By selecting waste plastics of a particular colour or alternatively by adding a suitable dye attractive foundation members (slabs) can be produced that are particularly suitable for domestic and commercial ground paving applications. The use of interlocking male and female members results in a stronger foundation and also more readily allows portions to be subsequently removed. This is particularly valuable when the foundation members are used in commercial and domestic applications; especially when they provide surface paving. The system may also be used to provide a temporary foundation, so that following use the component members may be disconnected from one another and used elsewhere.

A method of the invention utilizises shredded waste plastics material in which the waste is fixed in slab form using a liquid polyurethane system; wherein the waste plastic and the liquid polyurethane system are mixed in a mould and allowed to cure.

The material so formed may be used to produce male and female foundation members that may be readily interlocked in a crosswise manner to form road and building foundations.

Brief Description of Drawings

The invention will now be described by reference to the following diagrammatic drawings in which: Figure 1 shows a plan view of two different foundation members used in the foundation system and a cross sectioned side view along the lines A-A' of the plan view; Figure 2 shows for another embodiment of the invention a plan view of two identical interlocked foundation members and a cross sectioned side view along the lines B-B' of the plan view; Figure 3 shows a cross sectioned view similar to that of Figures 1 and 2 where the protrusions and recesses have sloping sides; and Figure 4 shows a variant of the embodiment shown in Figure 1.

Detailed Description of the invention

Examples of the method (at a very small scale) are provided in Examples I and 2 below. Example 1 relates to the preparation of a standard material; while Example 2 relates to the preparation of a lightweight material.

Example 1

Samples of the standard material were produced conducting the following steps: 1. Retrieving mixed plastics, typically containing at least some contaminants was cut down to a 250mm2 approx face area to enable it to be inserted into the shredder; 2. The material from step I was transferred to a plastic waste into a grinder! shredder to reduce the size down to a maximum size of 10mm; 3. Following size reduction in Step 2, 12kg of the plastic was placed into a round mixing bucket and agitated, by motor driven mixing screw, and 3 kg of Part A of the standard polyurethane formulation (see below) was mixed with the same mixing screw once all plastic has been covered by Part A polyurethane; 4. 1kg of Part B of the standard polyurethane formulation (see below) was then added to the mixture prepared in Step 3 and was mixed with the same mixing screw to produce a 25% polyurethane to 75% plastic waste mix.
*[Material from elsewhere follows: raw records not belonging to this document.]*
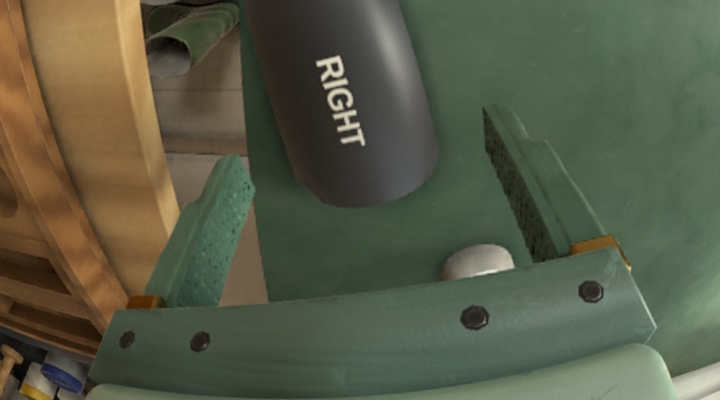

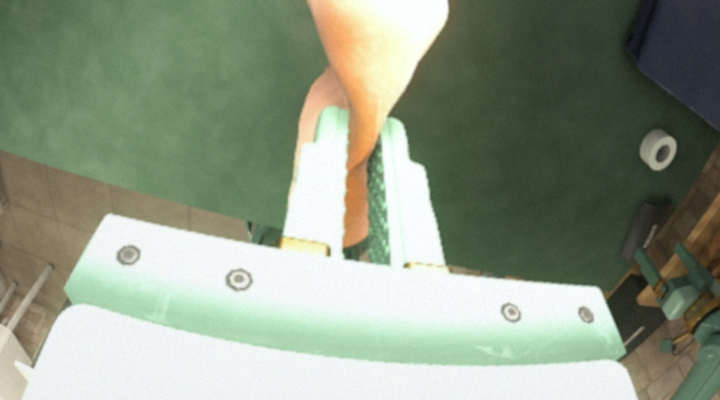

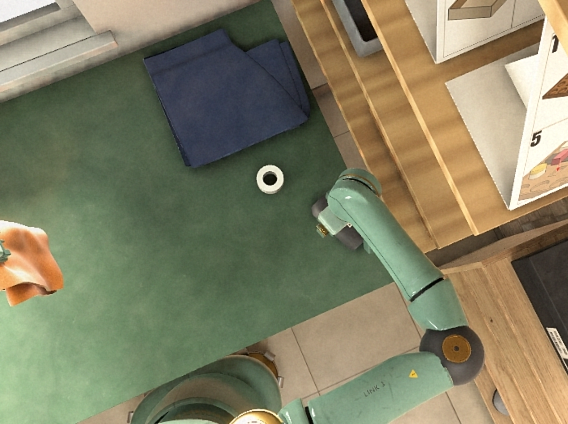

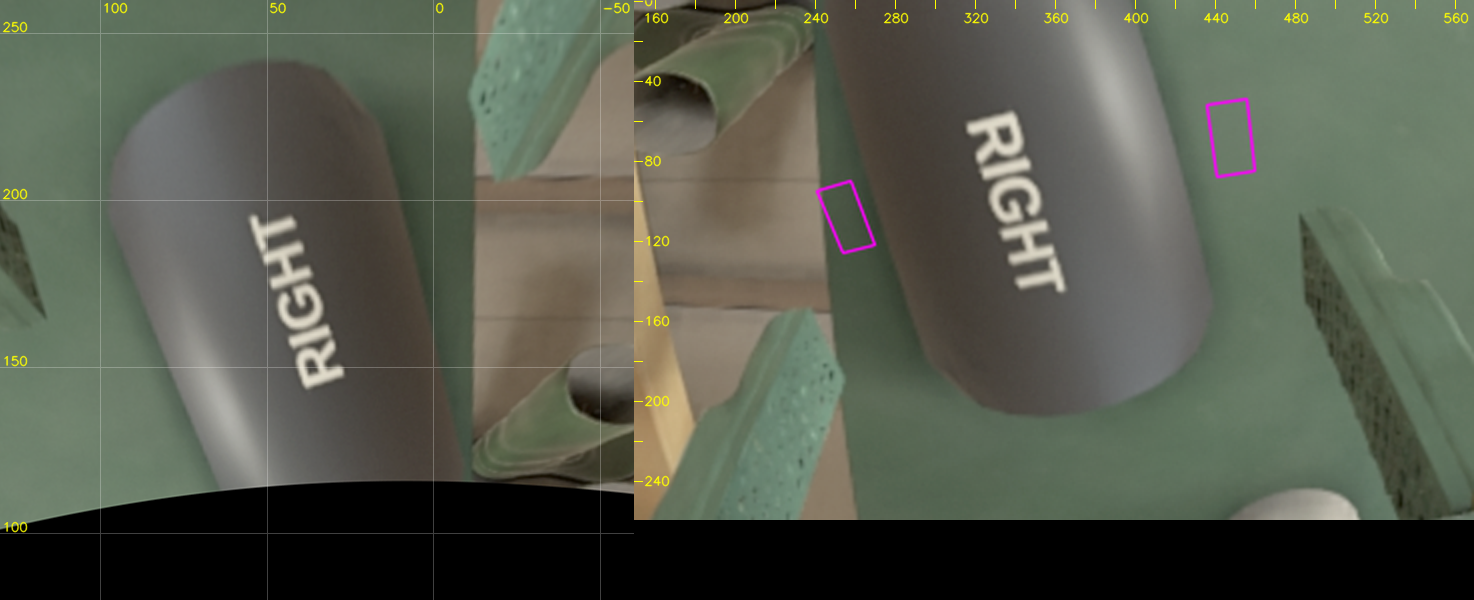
5. The mixture prepared by Step 4 was then poured into moulds that has been prepared with a release agent supplied by the same manufacturer; 6. The plastics material was then left to cure for 12-16 hours before being removed from the mould.

Alternatively, during step (3) above the mixing by use of the motor driven screw may start after some or all of the Part A of the standard polyurethane formulation has been added to the shredded plastic. Also, Part A and Part B of the standard polyurethane formulation may be mixed prior to addition to the -10mm plastics material. A small amount of kiln dried sand may also be added during Step 3 if an especially hard wearing surface is required. Thus, in another experiment 1kg of kiln dried sand was added during Step 3 (the mixing stage) described in Example 1.

Example 2

Steps 1 and 2 as Example 1; 3. Following size reduction the plastic 12kg were placed into a round mixing bucket and agitated, by motor driven mixing screw; and 2.4 kg of Part A of the polyurethane foam formulation (see below) was mixed with the same mixing screw once all plastic has been covered by Part A polyurethane; 4. 0.8 kg of Part B of the polyurethane foam formulation (see below) was then added to the mixture prepared in Step 3 and was mixed with the same mixing screw and then immediately transferred to a mould; 5. The mould was covered and allowed the mixture allowed to cure for 10 mm before removing from mould.
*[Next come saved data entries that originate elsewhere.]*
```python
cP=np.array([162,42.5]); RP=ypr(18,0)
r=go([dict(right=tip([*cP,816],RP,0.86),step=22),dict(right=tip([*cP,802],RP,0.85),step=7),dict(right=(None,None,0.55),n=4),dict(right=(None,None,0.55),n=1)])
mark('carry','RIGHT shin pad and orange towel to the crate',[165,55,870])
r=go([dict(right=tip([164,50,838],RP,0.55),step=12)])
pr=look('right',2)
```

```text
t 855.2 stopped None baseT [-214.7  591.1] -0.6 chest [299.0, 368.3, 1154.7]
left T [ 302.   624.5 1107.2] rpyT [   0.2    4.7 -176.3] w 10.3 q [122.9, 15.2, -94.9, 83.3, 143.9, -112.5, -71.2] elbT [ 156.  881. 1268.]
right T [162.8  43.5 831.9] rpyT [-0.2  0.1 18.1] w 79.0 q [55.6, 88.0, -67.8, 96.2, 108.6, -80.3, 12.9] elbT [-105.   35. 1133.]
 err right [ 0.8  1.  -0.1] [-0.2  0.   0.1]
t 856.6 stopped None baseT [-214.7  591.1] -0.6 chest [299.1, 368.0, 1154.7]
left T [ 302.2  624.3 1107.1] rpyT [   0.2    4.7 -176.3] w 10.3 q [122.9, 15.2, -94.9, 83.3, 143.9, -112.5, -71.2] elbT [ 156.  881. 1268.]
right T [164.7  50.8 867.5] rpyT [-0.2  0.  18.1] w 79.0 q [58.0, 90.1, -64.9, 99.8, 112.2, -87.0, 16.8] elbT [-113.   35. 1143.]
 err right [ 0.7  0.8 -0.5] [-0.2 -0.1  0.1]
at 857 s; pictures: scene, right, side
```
The standard polyurethane formulation used in the above examples (Part A and Part B) was Product A9493 or A9597 as supplied by Apollo Chemicals Limited, Sandy Way Amington Industrial Estate, Tamworth, Staffs, 877 4DS, UK. This is a polyurethane made by mixing Part A and Part B reactants; Part A may comprise castor oil (a polyester polyol); and Part B may comprise diphenylmethane diisocyanate (isomers and homologues).

The material produced by the above method is preferably used to manufacture foundation members. The foundation members have a distinctive configuration which allows them to be interlocked during laying of the foundation members. This not only produces a firmer foundation but also greatly assists part temporary removal in order to allow underground access that may be required during repair works etc. Commercially, the foundation members could be manufactured using a production line system where moulds passing along a conveyance system are filled with plastic waste and then a liquid polyurethane mixture (as they pass dispensing component feed stations). Thus, the waste plastic can be fed to the passing moulds using a conveyor belt or the like and then liquid polyurethane mixture or the component reactants added to the mould using nozzles. In such a system a catalyst can also be added to accelerate the formation of solid polyurethane.

Figure 1 shows the preferred configuration for the foundation members. The foundation system (10) comprises a plurality of female slabs (12) and a plurality of male slabs (14). The male slab (14) has a cuboid shaped base (16) each with a pair of male protrusions (18) also cuboid in shape. Preferably the cuboid-shaped protrusions (18) have are square when viewed from above (plan view) and optionally there may be a second smaller cuboid protrusion (20), again preferably square in plan view, and preferably arranged (from plan view) at the centre of the first protrusion (16). The protrusion or protrusions (18, 20) and the base (16) form a unitary member. This unitary member is preferably cast from materials produced by the method of the present invention. The female slab (12) comprises a pair of recesses (22), preferably cuboid in shape sized and positioned such that the male protrusions of the male slab (14) fit snugly within the female recesses of the female slab (12). Thus, the female recesses may also have the shape of two cuboids a larger above (22) and a smaller (24) beneath. This unitary member is preferably cast from the plastics material of the present invention. In use the male and female foundation members are not laid one directly beneath another; rather they are arranged at right angles to each other (see Figure 1 -plan view). By laying many foundation members in this way a strong two layer structure may readily be obtained.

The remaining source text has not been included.